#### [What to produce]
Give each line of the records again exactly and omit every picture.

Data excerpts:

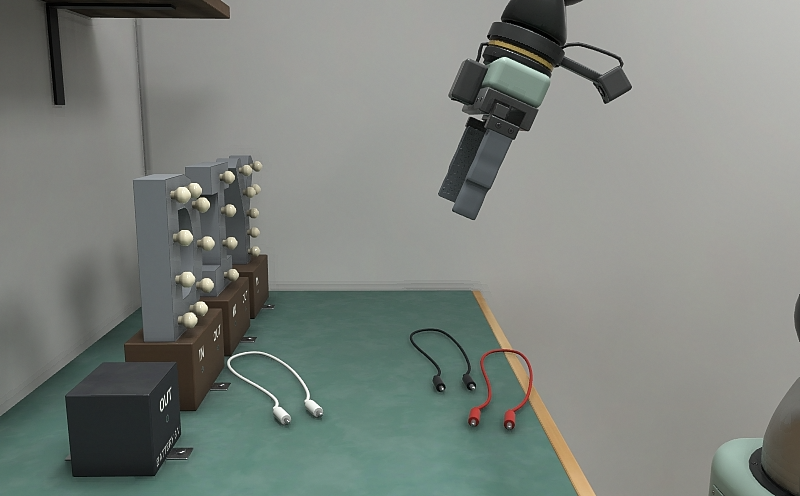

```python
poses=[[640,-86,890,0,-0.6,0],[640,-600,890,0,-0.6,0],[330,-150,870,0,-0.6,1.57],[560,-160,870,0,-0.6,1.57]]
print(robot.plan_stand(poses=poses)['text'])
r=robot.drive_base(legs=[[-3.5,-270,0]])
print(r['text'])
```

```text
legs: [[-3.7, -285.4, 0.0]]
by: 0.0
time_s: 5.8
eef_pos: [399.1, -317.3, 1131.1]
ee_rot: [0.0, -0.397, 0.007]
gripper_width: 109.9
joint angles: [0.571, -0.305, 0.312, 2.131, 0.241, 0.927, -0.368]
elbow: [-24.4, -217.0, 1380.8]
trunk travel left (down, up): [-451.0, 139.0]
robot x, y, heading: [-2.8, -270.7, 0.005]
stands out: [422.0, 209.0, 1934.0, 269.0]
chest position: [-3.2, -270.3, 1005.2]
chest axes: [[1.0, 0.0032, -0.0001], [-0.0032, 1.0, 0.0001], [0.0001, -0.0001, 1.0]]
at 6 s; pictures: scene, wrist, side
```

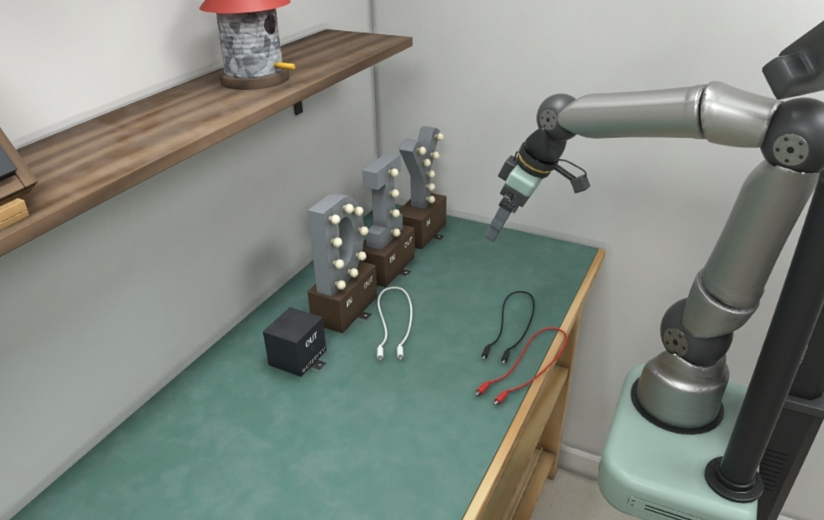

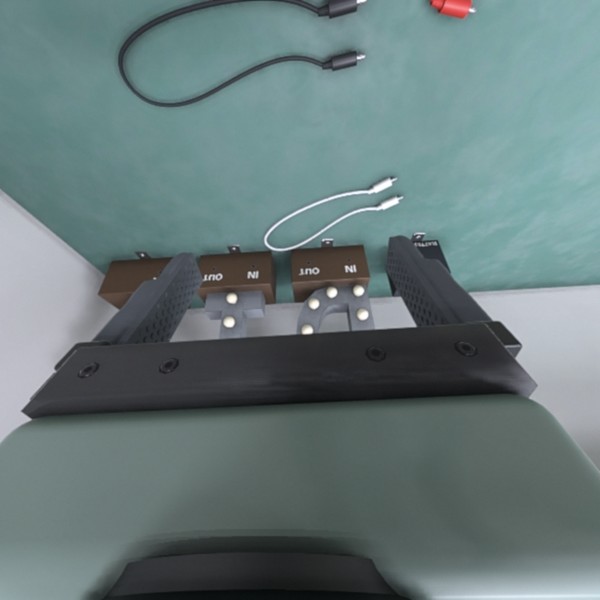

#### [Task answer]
```python
poses=[[640,-86,890,0,-0.6,0],[640,-600,890,0,-0.6,0],[330,-150,870,0,-0.6,1.57],[560,-160,870,0,-0.6,1.57]]
print(robot.plan_stand(poses=poses)['text'])
r=robot.drive_base(legs=[[-3.5,-270,0]])
print(r['text'])
```

```text
legs: [[-3.7, -285.4, 0.0]]
by: 0.0
time_s: 5.8
eef_pos: [399.1, -317.3, 1131.1]
ee_rot: [0.0, -0.397, 0.007]
gripper_width: 109.9
joint angles: [0.571, -0.305, 0.312, 2.131, 0.241, 0.927, -0.368]
elbow: [-24.4, -217.0, 1380.8]
trunk travel left (down, up): [-451.0, 139.0]
robot x, y, heading: [-2.8, -270.7, 0.005]
stands out: [422.0, 209.0, 1934.0, 269.0]
chest position: [-3.2, -270.3, 1005.2]
chest axes: [[1.0, 0.0032, -0.0001], [-0.0032, 1.0, 0.0001], [0.0001, -0.0001, 1.0]]
at 6 s; pictures: scene, wrist, side
```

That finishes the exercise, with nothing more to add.